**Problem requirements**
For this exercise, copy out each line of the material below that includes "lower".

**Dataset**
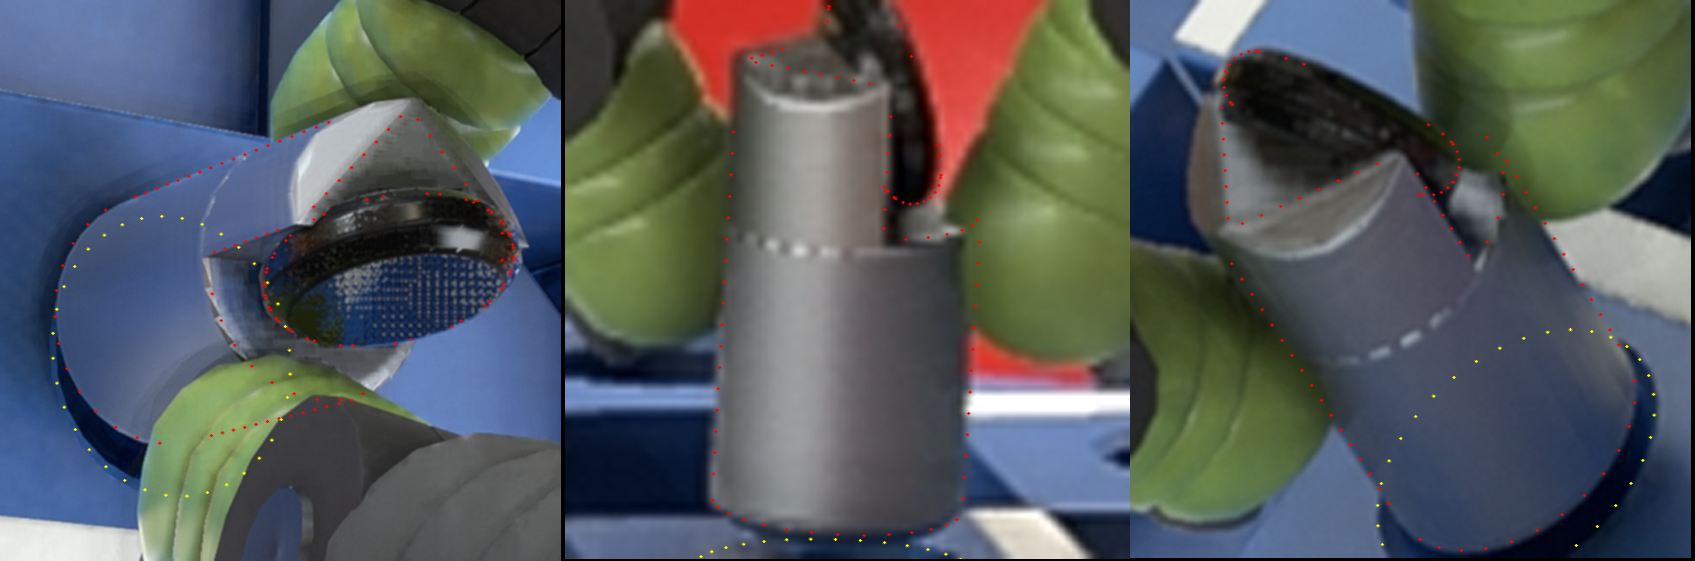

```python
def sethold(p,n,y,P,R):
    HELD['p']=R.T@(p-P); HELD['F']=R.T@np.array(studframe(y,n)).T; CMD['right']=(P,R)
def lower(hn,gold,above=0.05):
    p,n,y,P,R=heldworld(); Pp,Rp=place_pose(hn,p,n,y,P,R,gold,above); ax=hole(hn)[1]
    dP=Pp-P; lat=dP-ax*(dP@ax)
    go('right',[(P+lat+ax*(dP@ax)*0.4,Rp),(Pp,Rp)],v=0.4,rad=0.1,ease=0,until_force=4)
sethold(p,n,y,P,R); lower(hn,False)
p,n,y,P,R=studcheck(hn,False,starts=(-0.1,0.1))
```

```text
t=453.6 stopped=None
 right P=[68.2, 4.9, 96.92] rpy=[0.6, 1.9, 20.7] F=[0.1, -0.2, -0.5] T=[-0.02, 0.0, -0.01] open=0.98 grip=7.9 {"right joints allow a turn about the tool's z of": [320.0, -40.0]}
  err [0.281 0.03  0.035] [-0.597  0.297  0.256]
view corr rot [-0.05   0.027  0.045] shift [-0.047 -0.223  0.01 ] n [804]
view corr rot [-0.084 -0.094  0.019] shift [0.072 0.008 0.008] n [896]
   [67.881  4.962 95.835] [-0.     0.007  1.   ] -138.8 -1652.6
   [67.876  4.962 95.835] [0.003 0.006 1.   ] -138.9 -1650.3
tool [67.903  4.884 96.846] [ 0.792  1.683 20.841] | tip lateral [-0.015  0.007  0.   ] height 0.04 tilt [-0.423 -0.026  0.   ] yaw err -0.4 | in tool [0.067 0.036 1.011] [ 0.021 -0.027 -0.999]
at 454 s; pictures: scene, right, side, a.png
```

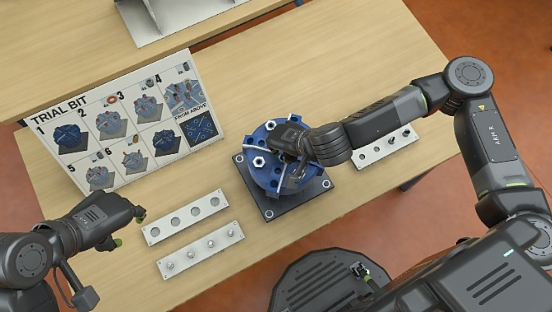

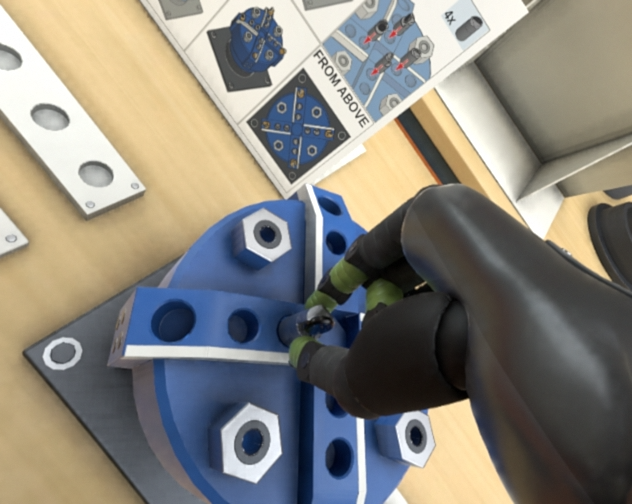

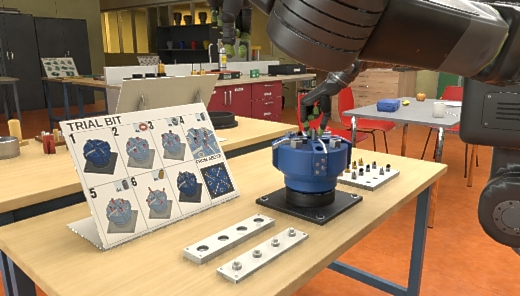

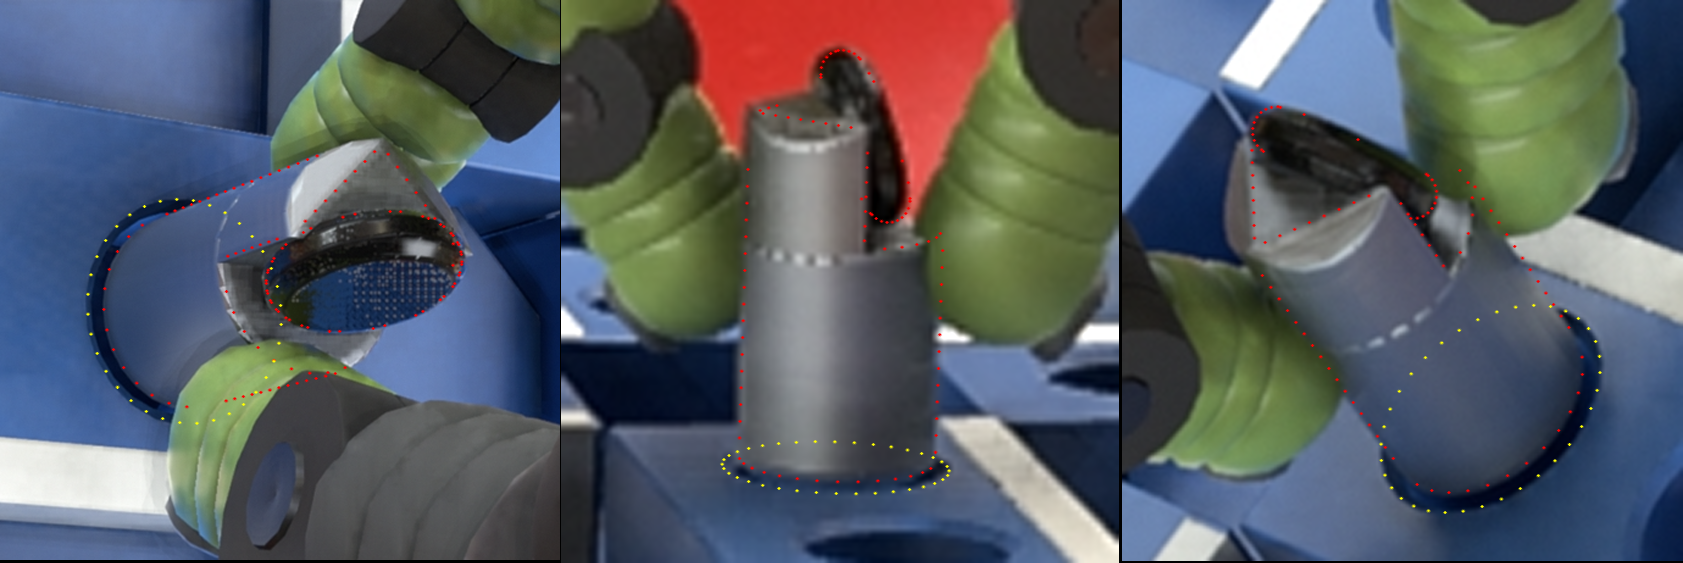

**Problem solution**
def lower(hn,gold,above=0.05):
sethold(p,n,y,P,R); lower(hn,False)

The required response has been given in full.